Он добрался до двора глубокой ночью, идя на ощупь вдоль крепостных стен, пока не увидел горящий факел в железном канделябре, вделанном в массивный камень арки сторожевого портала. Хотя в сумке в него лежали litterae посольства и lettera di salvo condotto, он знал, что больше похож на человека, выброшенного из реки зловонных нечистот. Боясь прикасаться к документам и sicurta, дабы не испачкать их, он попросил стражника принять сначала сумку, чтобы можно было изучить письма, затем принять его, чтобы он мог получить комнату, помыться, побриться, отдохнуть и сменить одежду, чтобы затем, в свете дня, достойно явиться ко двору. Процедура переговоров затруднялась и затягивалась из-за языковых проблем. Во-первых, стражник не знал латыни, на которой были написаны письма.

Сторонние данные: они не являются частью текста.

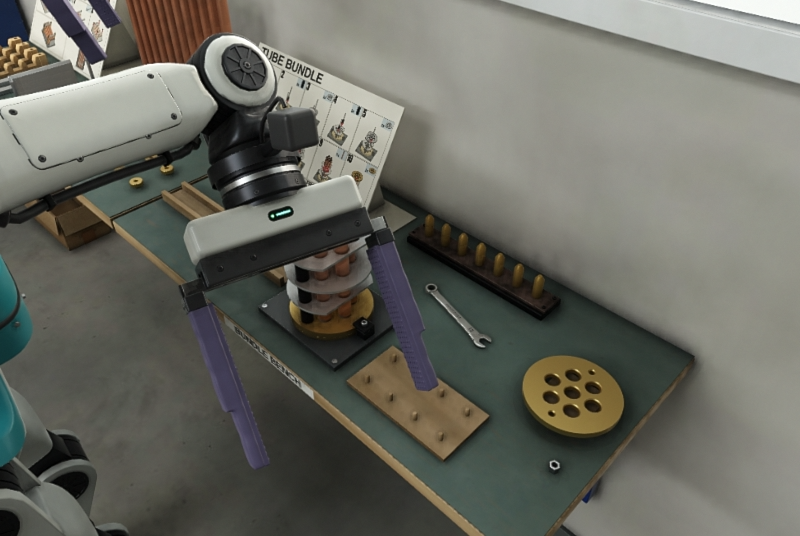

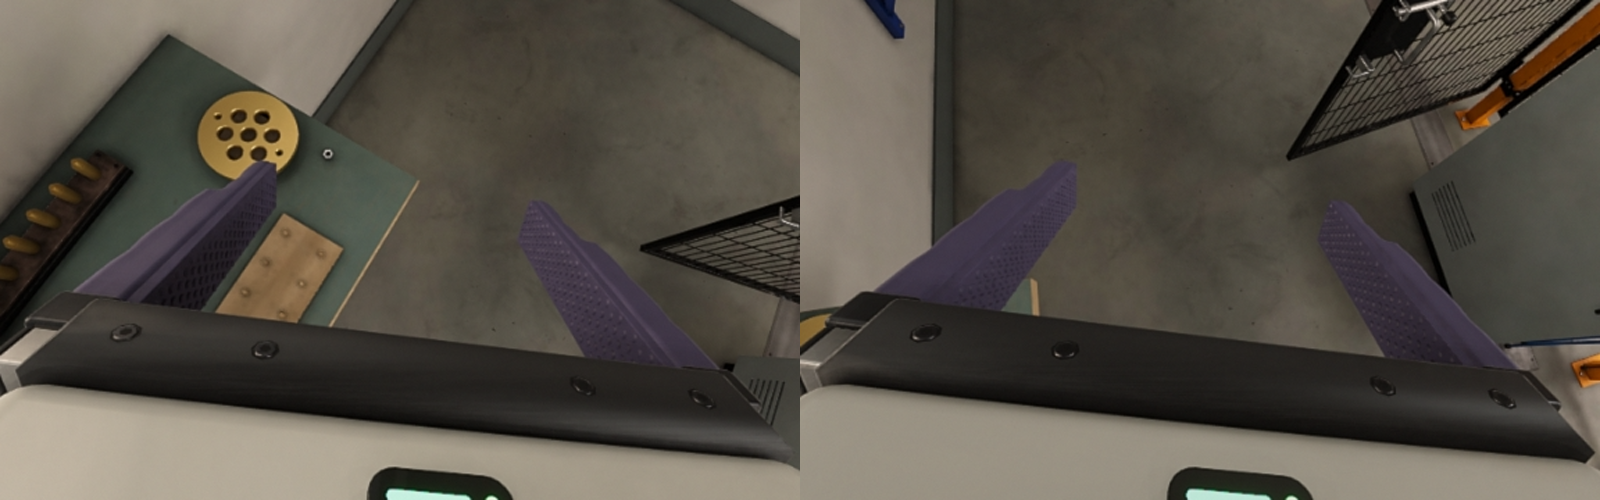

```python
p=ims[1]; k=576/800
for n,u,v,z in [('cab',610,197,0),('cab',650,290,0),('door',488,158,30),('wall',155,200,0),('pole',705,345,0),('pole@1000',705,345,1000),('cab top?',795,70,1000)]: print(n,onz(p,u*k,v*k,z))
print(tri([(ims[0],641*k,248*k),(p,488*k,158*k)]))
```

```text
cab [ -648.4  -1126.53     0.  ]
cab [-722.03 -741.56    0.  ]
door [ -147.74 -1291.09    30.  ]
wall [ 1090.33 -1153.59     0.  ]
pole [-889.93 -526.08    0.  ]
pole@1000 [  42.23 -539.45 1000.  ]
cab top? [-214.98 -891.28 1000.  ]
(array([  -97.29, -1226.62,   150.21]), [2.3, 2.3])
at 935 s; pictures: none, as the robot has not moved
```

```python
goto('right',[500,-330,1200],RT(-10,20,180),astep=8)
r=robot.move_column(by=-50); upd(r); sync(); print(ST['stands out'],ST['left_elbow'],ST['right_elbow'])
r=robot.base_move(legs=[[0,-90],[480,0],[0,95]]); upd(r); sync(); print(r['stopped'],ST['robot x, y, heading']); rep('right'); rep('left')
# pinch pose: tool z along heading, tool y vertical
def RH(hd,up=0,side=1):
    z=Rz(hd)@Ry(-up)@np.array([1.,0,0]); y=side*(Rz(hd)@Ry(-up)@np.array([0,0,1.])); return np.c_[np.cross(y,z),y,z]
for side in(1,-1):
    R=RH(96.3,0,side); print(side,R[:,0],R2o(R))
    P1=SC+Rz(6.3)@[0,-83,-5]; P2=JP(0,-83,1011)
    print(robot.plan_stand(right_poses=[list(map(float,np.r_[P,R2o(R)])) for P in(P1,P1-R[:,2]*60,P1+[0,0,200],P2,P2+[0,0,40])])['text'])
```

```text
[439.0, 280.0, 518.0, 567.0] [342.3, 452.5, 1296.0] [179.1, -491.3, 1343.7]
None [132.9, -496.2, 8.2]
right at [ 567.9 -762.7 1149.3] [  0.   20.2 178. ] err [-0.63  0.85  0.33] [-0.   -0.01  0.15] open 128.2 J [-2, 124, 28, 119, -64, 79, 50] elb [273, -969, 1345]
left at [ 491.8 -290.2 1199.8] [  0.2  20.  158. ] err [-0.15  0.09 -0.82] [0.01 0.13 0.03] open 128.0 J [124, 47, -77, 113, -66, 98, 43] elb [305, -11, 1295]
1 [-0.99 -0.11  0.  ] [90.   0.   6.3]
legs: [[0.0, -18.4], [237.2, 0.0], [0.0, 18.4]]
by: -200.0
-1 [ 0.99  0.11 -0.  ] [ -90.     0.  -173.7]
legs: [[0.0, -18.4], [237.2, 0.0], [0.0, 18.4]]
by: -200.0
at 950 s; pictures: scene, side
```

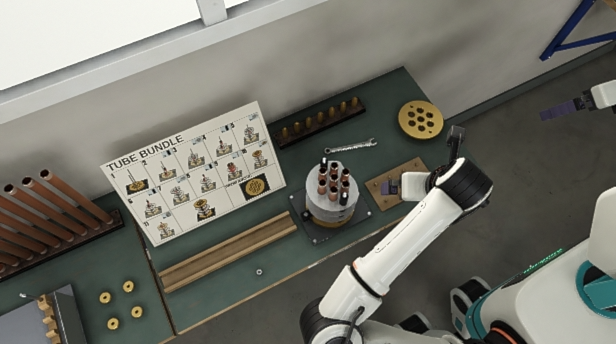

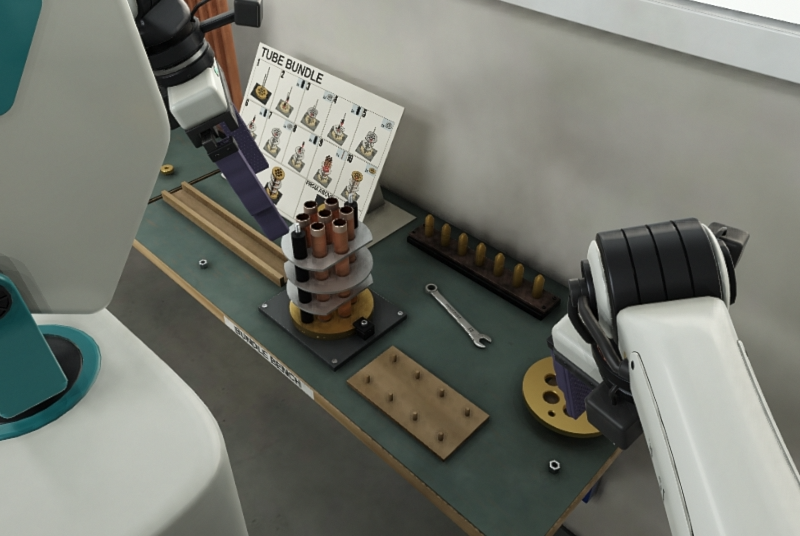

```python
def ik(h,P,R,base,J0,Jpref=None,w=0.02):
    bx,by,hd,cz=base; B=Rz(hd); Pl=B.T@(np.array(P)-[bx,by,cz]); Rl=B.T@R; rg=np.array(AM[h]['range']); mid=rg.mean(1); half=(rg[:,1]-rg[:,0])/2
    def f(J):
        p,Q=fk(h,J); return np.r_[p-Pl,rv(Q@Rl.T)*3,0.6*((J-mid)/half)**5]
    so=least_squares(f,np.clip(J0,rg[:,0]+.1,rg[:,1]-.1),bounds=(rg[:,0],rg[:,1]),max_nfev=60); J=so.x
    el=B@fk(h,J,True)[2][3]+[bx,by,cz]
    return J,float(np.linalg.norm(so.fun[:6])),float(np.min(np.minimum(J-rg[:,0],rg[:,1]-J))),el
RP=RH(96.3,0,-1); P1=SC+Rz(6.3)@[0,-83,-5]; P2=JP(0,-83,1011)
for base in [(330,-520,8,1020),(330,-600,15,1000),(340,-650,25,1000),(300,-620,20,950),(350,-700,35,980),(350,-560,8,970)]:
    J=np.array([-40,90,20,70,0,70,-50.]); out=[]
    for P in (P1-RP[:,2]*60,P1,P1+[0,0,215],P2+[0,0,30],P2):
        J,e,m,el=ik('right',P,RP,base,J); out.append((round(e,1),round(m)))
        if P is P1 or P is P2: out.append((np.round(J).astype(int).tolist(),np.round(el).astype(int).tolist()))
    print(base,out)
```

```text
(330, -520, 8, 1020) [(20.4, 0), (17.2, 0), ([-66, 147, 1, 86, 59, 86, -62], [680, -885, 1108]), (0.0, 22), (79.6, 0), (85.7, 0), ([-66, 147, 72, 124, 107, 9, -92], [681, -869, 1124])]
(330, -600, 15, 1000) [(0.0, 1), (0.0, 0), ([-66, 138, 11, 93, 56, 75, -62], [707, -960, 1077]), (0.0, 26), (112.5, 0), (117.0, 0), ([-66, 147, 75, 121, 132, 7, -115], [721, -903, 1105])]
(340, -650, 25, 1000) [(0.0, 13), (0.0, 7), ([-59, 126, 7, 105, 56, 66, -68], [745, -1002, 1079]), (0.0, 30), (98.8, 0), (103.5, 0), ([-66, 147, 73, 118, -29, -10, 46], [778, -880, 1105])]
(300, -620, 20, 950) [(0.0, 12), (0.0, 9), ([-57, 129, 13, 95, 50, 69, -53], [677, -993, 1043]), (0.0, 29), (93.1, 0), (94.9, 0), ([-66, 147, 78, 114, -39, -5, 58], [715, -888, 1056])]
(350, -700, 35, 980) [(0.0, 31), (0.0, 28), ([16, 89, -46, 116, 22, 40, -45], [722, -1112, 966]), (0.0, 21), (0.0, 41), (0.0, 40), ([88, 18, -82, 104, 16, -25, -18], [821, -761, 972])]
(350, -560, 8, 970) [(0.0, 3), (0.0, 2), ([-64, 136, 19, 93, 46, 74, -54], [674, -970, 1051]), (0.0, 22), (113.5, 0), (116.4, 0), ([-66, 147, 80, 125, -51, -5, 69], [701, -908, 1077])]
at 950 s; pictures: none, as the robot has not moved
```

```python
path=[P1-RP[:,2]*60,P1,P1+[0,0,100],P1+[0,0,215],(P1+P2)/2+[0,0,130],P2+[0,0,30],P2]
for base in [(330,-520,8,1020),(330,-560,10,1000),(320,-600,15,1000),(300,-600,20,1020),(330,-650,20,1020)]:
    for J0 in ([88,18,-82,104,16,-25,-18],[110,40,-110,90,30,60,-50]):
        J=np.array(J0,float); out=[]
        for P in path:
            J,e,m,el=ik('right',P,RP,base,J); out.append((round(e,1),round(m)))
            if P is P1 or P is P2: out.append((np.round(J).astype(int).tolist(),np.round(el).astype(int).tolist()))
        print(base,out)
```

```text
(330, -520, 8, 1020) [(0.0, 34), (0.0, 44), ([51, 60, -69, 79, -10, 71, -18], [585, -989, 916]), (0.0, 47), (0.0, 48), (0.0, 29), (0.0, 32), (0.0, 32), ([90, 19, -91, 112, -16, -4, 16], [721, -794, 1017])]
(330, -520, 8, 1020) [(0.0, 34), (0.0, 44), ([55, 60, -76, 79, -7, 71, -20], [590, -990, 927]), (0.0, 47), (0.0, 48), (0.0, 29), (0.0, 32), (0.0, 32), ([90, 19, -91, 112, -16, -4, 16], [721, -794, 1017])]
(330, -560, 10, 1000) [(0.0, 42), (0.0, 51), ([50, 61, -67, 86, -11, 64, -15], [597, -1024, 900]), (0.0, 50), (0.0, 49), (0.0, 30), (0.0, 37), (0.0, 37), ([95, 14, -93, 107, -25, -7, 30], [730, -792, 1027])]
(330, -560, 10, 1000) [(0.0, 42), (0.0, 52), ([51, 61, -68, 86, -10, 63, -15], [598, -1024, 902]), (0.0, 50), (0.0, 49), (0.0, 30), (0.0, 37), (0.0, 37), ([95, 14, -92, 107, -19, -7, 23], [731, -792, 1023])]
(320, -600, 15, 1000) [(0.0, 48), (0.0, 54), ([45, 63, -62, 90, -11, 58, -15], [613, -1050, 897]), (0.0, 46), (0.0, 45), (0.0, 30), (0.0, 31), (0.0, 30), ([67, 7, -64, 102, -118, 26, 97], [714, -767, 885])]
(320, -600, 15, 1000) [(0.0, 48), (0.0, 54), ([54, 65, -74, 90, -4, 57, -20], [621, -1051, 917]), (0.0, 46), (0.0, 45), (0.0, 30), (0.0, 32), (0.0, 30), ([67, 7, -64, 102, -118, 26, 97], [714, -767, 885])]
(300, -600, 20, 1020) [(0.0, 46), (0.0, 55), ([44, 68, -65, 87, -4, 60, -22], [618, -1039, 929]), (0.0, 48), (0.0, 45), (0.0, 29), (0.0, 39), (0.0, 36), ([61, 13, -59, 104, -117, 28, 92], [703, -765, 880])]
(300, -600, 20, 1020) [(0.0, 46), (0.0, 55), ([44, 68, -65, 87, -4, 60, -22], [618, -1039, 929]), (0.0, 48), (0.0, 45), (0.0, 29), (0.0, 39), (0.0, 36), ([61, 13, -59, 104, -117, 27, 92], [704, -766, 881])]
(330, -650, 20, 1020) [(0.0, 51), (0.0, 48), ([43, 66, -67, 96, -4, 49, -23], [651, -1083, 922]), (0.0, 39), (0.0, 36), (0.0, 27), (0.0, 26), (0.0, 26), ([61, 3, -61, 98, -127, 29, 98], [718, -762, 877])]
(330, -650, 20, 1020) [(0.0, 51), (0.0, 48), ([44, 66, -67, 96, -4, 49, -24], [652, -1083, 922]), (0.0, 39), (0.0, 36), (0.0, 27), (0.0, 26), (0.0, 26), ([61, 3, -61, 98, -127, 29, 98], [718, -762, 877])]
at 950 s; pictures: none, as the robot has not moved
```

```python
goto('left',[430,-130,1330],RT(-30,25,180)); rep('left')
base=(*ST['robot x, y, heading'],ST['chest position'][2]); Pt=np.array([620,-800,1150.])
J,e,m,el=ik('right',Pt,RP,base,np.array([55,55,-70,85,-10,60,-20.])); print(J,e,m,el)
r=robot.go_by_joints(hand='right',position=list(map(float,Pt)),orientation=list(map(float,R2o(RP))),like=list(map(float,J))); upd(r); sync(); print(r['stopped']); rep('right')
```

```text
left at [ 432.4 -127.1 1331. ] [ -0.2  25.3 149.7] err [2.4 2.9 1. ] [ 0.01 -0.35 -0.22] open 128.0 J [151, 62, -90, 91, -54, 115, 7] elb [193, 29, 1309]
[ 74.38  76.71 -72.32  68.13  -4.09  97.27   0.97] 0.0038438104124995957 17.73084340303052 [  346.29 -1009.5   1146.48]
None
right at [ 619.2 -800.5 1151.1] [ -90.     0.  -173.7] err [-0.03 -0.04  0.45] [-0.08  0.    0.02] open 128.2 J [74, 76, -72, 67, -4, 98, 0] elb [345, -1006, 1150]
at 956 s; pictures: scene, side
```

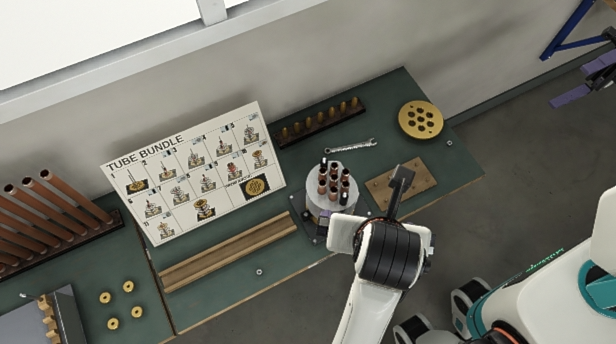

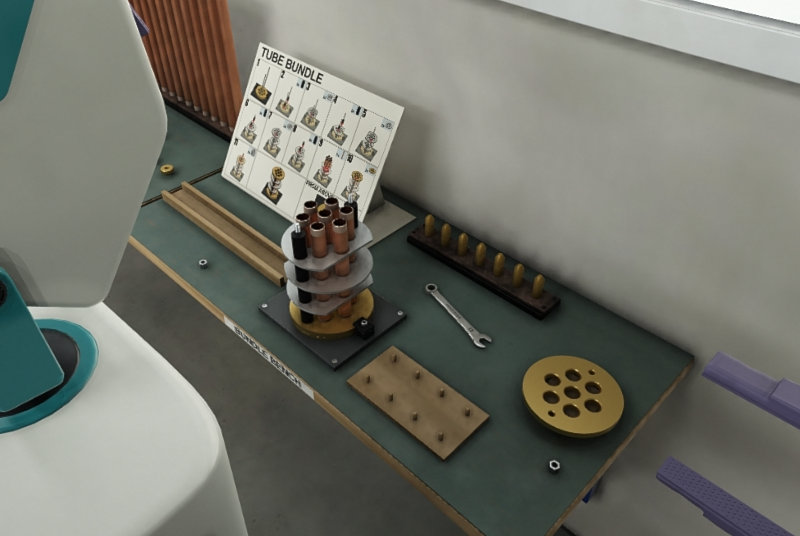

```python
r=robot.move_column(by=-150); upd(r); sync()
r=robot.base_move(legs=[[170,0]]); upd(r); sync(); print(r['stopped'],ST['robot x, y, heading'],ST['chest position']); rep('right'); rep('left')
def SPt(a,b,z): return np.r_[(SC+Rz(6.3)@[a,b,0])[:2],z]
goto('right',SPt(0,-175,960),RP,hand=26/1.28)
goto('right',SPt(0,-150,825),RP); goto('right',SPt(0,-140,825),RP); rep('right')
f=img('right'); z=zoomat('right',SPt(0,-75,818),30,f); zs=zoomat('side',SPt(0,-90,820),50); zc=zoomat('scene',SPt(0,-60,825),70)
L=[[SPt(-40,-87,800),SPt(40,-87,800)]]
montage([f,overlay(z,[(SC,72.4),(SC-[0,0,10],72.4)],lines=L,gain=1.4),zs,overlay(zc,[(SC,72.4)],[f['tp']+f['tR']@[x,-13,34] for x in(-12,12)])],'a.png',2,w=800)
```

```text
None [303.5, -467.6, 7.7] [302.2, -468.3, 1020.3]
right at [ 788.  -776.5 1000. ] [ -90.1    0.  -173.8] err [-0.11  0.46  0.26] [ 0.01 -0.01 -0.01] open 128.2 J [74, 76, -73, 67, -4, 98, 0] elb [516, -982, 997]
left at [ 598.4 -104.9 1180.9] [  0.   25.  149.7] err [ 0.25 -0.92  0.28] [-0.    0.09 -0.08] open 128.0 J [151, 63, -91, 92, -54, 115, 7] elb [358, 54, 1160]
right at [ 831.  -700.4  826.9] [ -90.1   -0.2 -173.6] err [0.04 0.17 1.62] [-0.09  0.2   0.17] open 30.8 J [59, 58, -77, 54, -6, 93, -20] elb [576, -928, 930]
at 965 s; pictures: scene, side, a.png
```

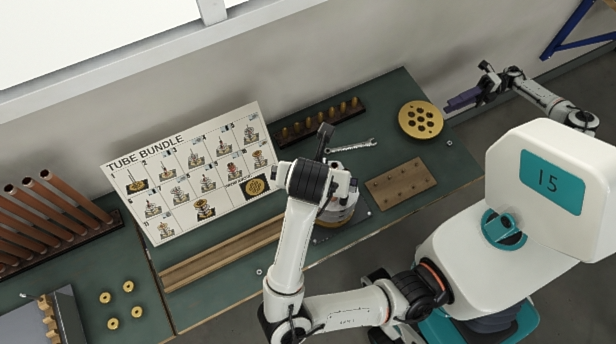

Во-вторых, сам стражник был испанцем, плохо говорившим на местном языке. И наконец, поэт, мало знавший язык Испании и с трудом прочитавший лишь несколько строчек на lingue di si, только теперь понял, что язык Сицилии не столько диалект, сколько самостоятельный язык, причем в высшей степени непонятный. В результате он пробормотал сколько-то путаных слов на латыни, добавил немного итальянских и испанских и даже бросил наугад кое-что на сицилийском, на что стражник ответил скороговоркой по-испански, затем прибег к корявому сицилийскому и завершил отважной попыткой на языке гостя. Все дело решила печать на письме, выглядевшая в высшей степени внушительно, это и тот факт, что поэт был один. Открыть ворота стражника побудила не доброта и не жалость к несчастному, а скорее страх перед возможным наказанием со стороны начальства, если проситель не будет пропущен. Так или иначе, тяжелые железные ворота открылись перед замершей тощей тенью.
Deus abscondita. Бог, сокрытый от человека. Я нашел его.
Поэту дали лодку, чтобы переправиться на остров.
Огонь башен порта Трапани исчез за его спиной во мраке ночи.
Море странным образом затихло и замолкло, когда громоздкие тени островов с арабскими названиями Рахиб и Газират аль-йа-Бисах выросли перед ним и ушли.
Когда лодка, обойдя мыс, взяла курс на древний остров, носивший старое арабское название Газират Малитимах, поэт почувствовал себя одним из проклятых, и сам остров, возникший в мерцании полумесяца, имел вид острова проклятых или мертвых, или того хуже.